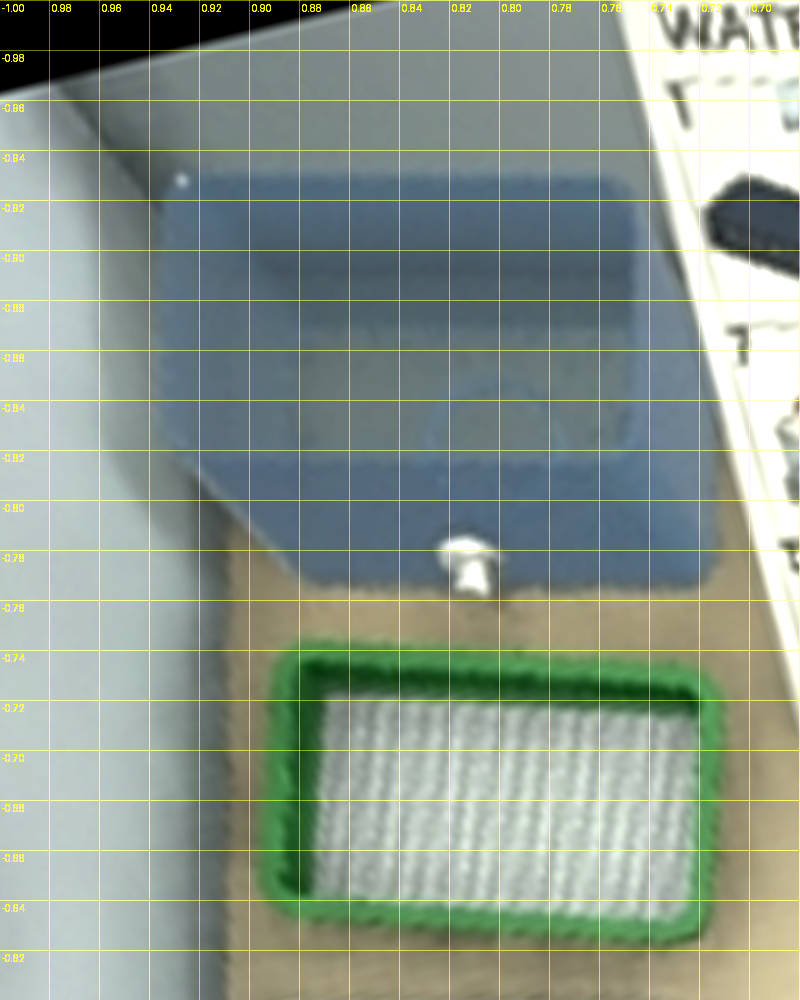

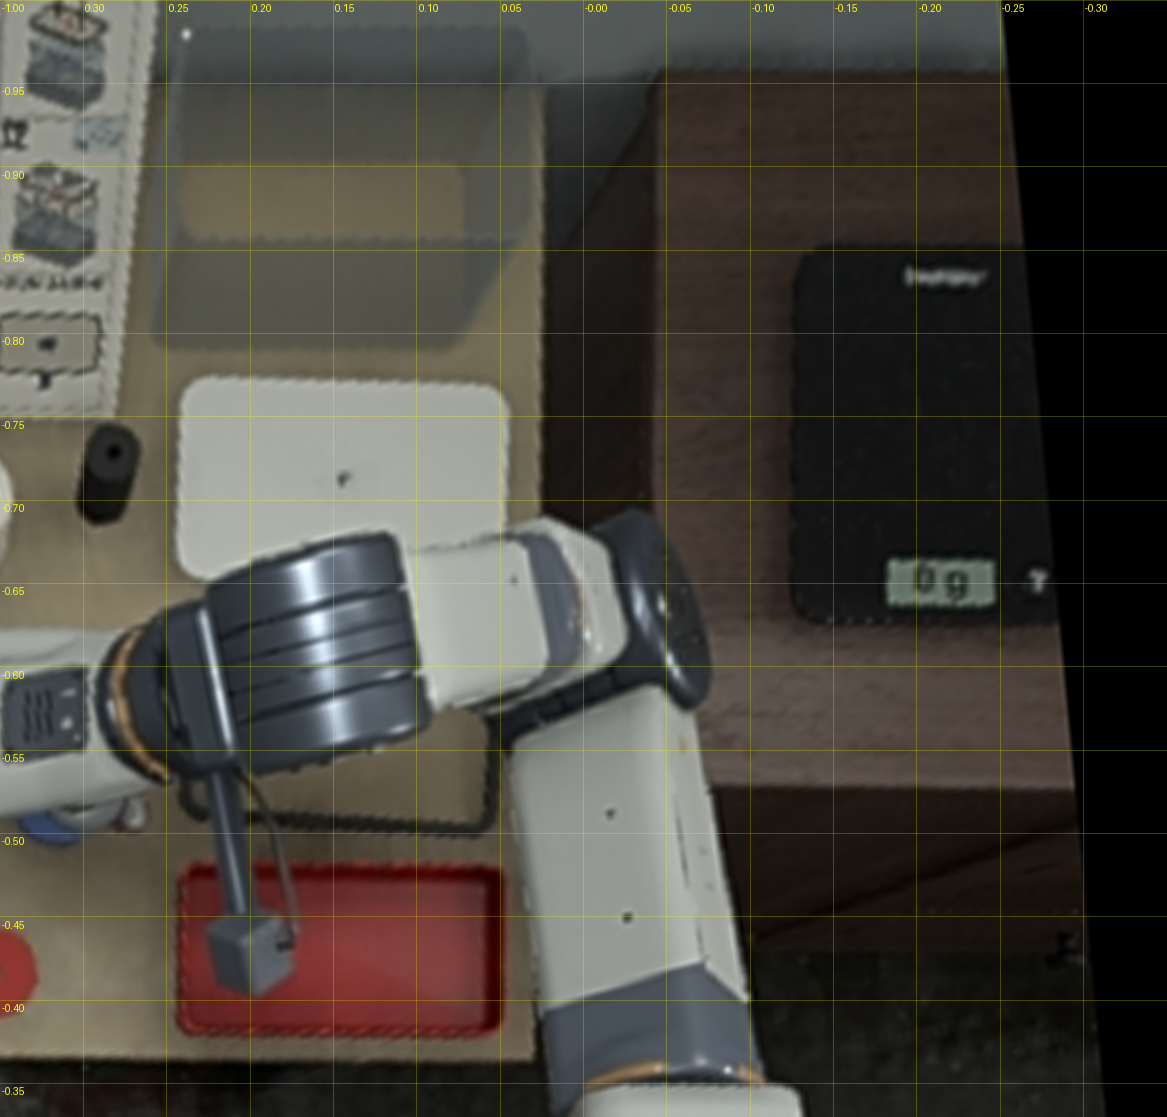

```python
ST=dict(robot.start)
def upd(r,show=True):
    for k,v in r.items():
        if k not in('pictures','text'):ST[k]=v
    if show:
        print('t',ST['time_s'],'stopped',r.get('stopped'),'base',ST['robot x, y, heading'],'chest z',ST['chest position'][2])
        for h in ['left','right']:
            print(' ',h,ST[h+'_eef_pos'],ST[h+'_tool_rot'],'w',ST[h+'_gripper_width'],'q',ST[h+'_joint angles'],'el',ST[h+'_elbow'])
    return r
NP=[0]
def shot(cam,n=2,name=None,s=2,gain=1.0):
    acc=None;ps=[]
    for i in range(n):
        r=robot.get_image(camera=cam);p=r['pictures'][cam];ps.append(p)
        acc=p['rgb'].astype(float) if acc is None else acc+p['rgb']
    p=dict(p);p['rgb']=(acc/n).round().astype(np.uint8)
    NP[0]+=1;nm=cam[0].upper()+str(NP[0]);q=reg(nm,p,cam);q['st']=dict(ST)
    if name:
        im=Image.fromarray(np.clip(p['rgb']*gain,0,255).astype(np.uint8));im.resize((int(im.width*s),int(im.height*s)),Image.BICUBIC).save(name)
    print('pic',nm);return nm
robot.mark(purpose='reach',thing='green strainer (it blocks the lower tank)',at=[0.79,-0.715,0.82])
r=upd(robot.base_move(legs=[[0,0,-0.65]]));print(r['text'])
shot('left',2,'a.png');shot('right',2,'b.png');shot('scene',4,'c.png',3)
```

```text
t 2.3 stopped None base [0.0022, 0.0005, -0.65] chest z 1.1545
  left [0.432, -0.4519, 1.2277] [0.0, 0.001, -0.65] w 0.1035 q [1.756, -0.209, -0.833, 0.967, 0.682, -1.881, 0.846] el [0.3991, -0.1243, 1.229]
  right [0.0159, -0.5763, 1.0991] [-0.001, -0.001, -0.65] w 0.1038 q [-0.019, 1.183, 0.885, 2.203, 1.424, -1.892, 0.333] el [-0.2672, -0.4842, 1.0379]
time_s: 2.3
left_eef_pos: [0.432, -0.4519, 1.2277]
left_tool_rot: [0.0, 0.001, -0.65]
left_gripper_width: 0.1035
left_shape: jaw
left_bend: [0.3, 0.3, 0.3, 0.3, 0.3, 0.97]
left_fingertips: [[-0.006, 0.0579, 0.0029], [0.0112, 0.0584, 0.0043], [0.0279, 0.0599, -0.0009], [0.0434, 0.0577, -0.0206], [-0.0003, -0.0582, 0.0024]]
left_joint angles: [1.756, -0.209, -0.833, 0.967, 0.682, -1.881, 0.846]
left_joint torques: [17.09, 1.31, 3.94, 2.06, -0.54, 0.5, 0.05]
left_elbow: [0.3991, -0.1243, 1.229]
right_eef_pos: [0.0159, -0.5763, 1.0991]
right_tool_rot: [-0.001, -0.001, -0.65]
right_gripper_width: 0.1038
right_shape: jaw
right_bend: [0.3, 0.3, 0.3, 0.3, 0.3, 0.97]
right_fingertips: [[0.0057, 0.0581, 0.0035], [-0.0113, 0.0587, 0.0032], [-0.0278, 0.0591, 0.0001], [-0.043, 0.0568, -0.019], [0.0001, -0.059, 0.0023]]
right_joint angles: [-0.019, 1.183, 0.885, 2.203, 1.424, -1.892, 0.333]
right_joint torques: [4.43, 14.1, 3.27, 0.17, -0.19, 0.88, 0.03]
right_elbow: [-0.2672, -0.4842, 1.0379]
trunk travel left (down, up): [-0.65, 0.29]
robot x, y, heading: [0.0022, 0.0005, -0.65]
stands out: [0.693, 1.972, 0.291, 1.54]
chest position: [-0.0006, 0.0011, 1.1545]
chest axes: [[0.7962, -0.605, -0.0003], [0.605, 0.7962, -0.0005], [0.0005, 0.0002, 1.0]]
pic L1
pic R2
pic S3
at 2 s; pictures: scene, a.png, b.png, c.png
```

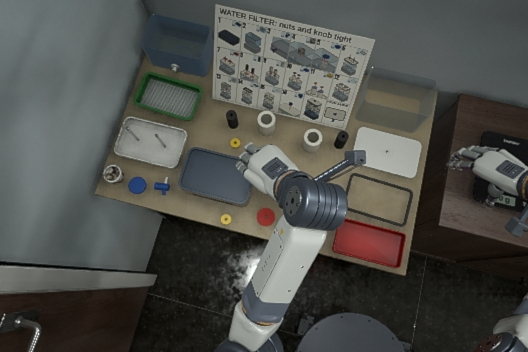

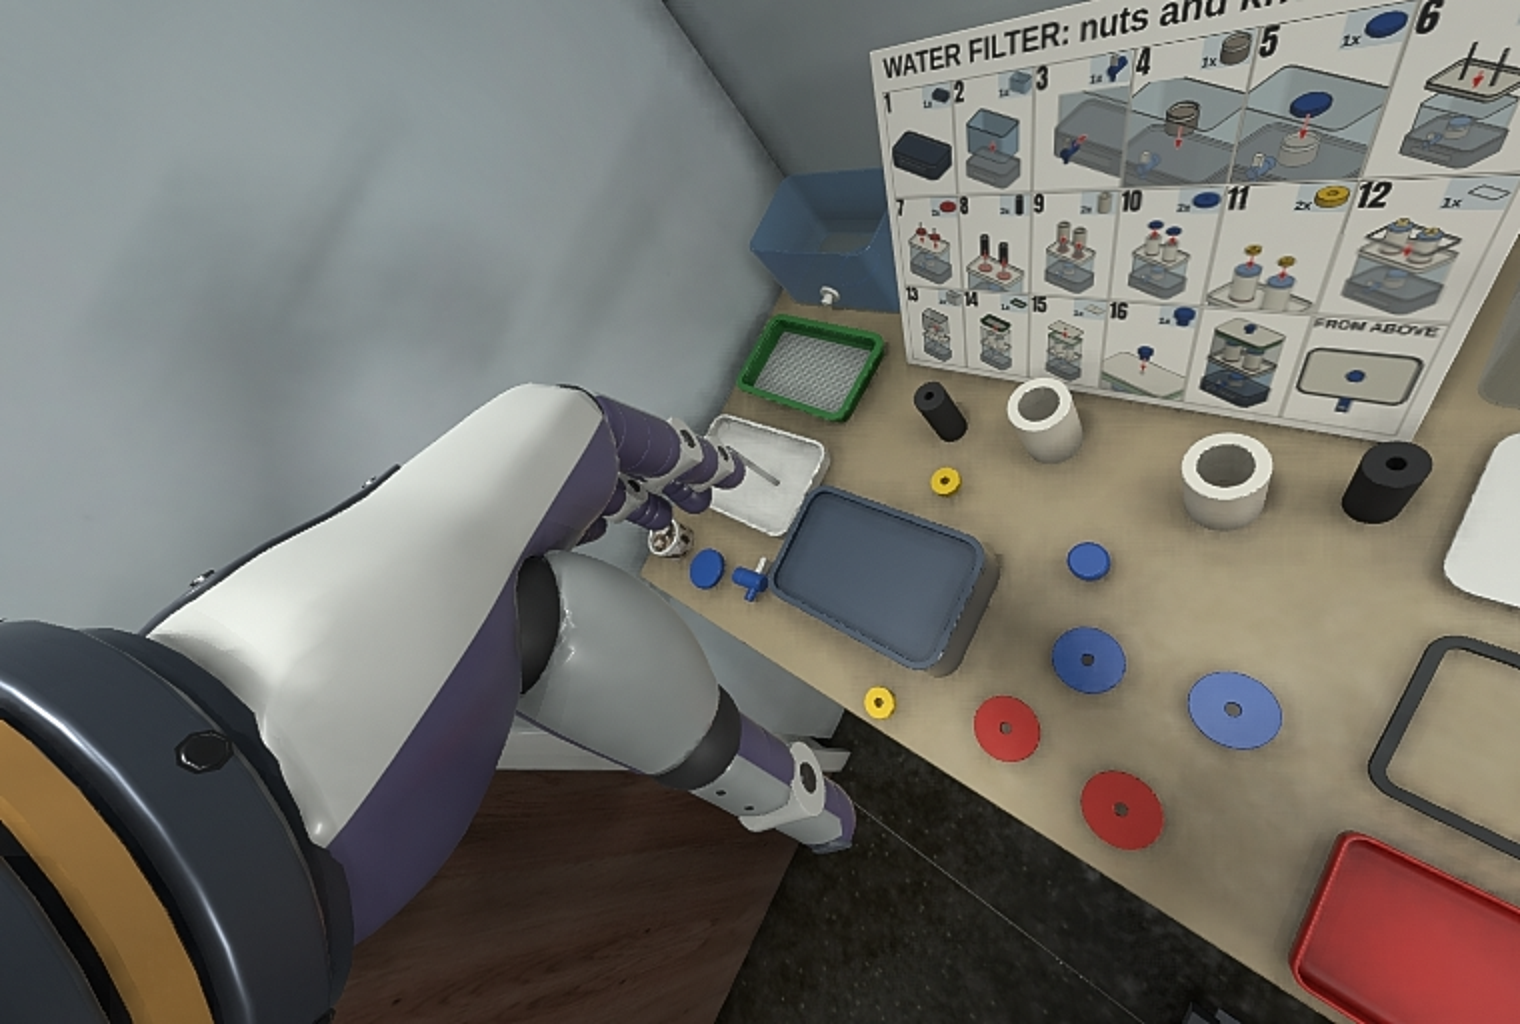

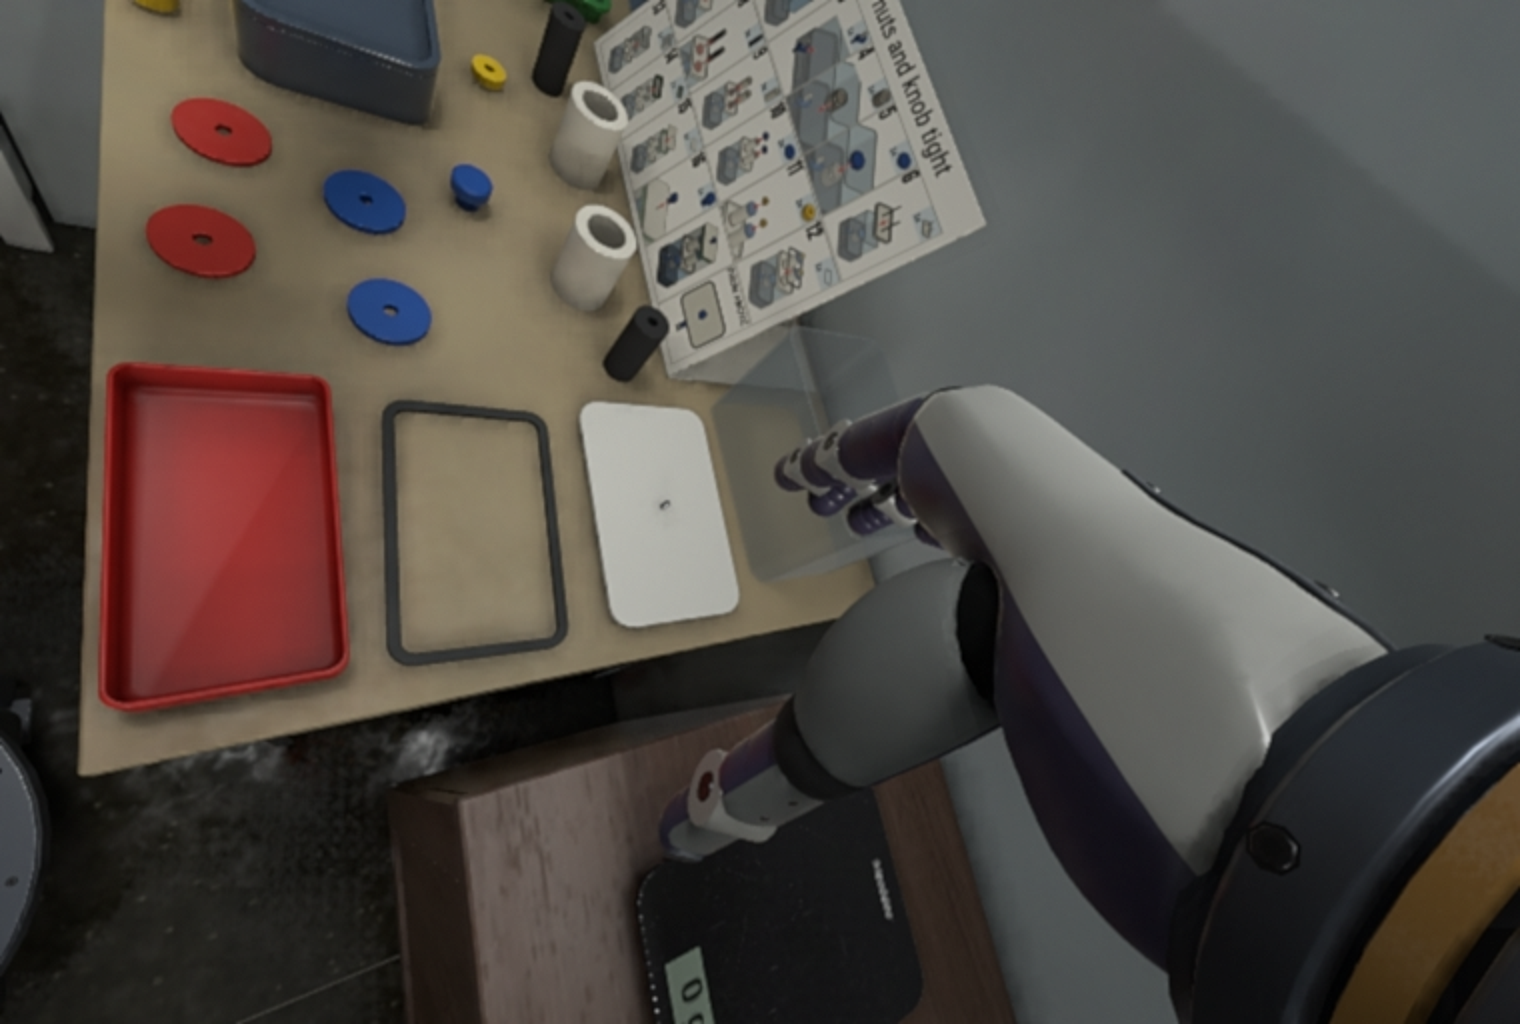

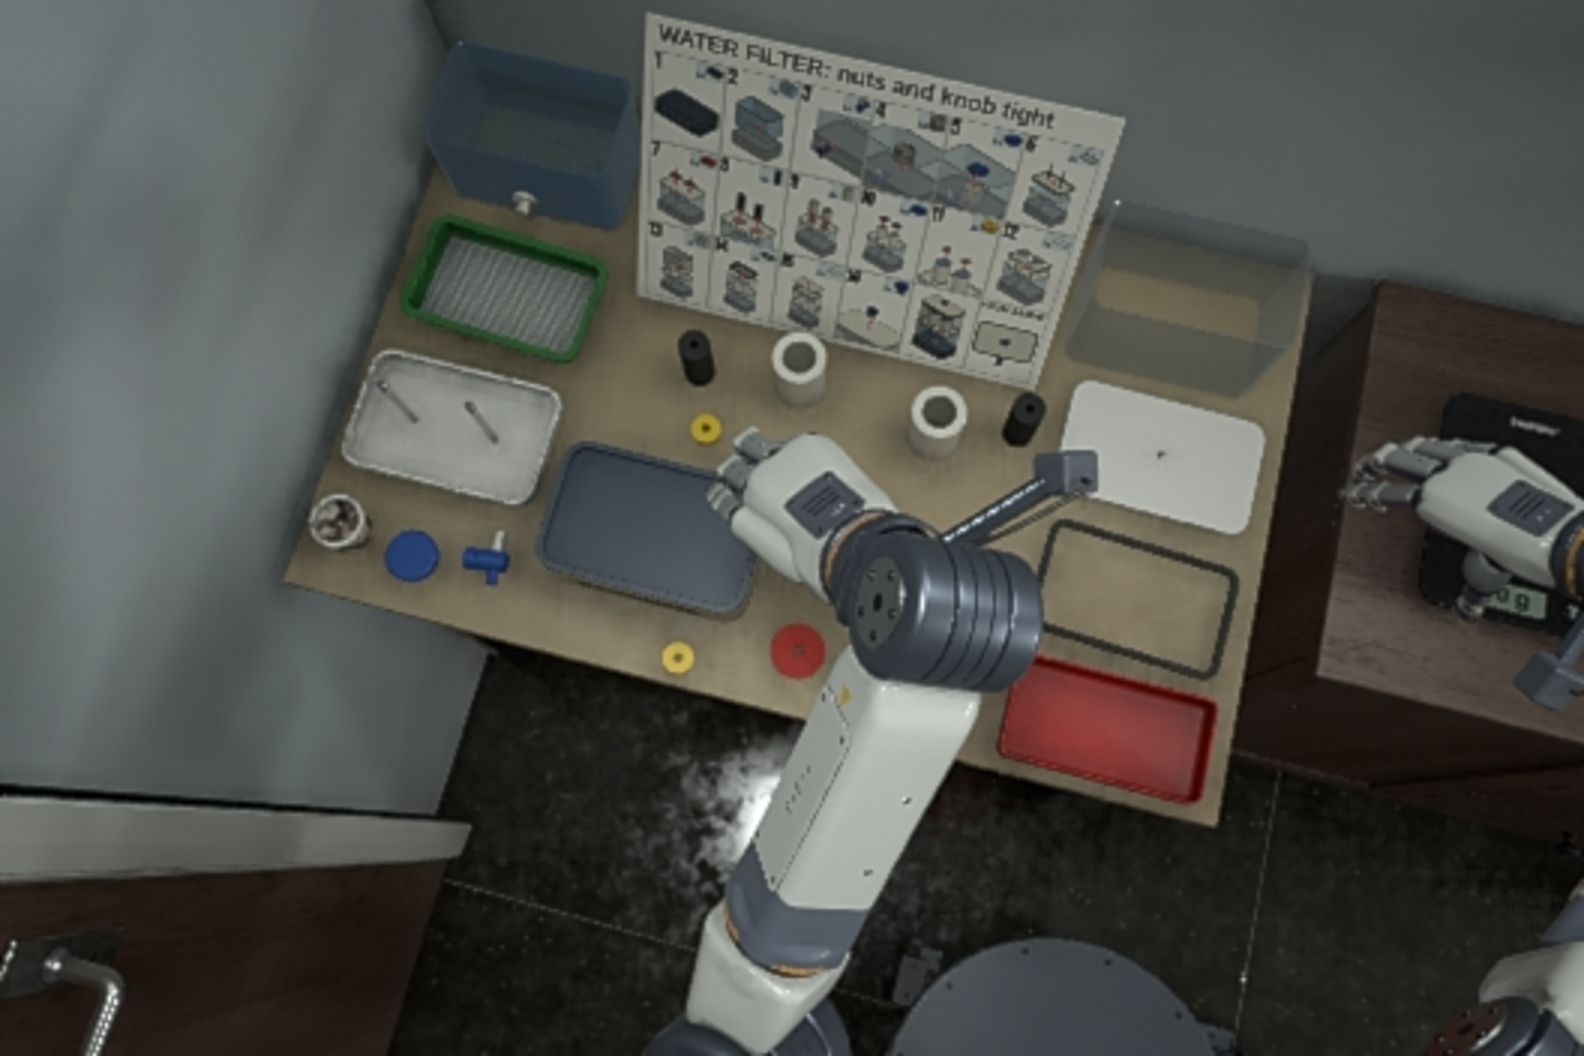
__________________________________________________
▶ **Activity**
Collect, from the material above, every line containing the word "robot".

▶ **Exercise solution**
ST=dict(robot.start)
        print('t',ST['time_s'],'stopped',r.get('stopped'),'base',ST['robot x, y, heading'],'chest z',ST['chest position'][2])
        r=robot.get_image(camera=cam);p=r['pictures'][cam];ps.append(p)
robot.mark(purpose='reach',thing='green strainer (it blocks the lower tank)',at=[0.79,-0.715,0.82])
r=upd(robot.base_move(legs=[[0,0,-0.65]]));print(r['text'])
robot x, y, heading: [0.0022, 0.0005, -0.65]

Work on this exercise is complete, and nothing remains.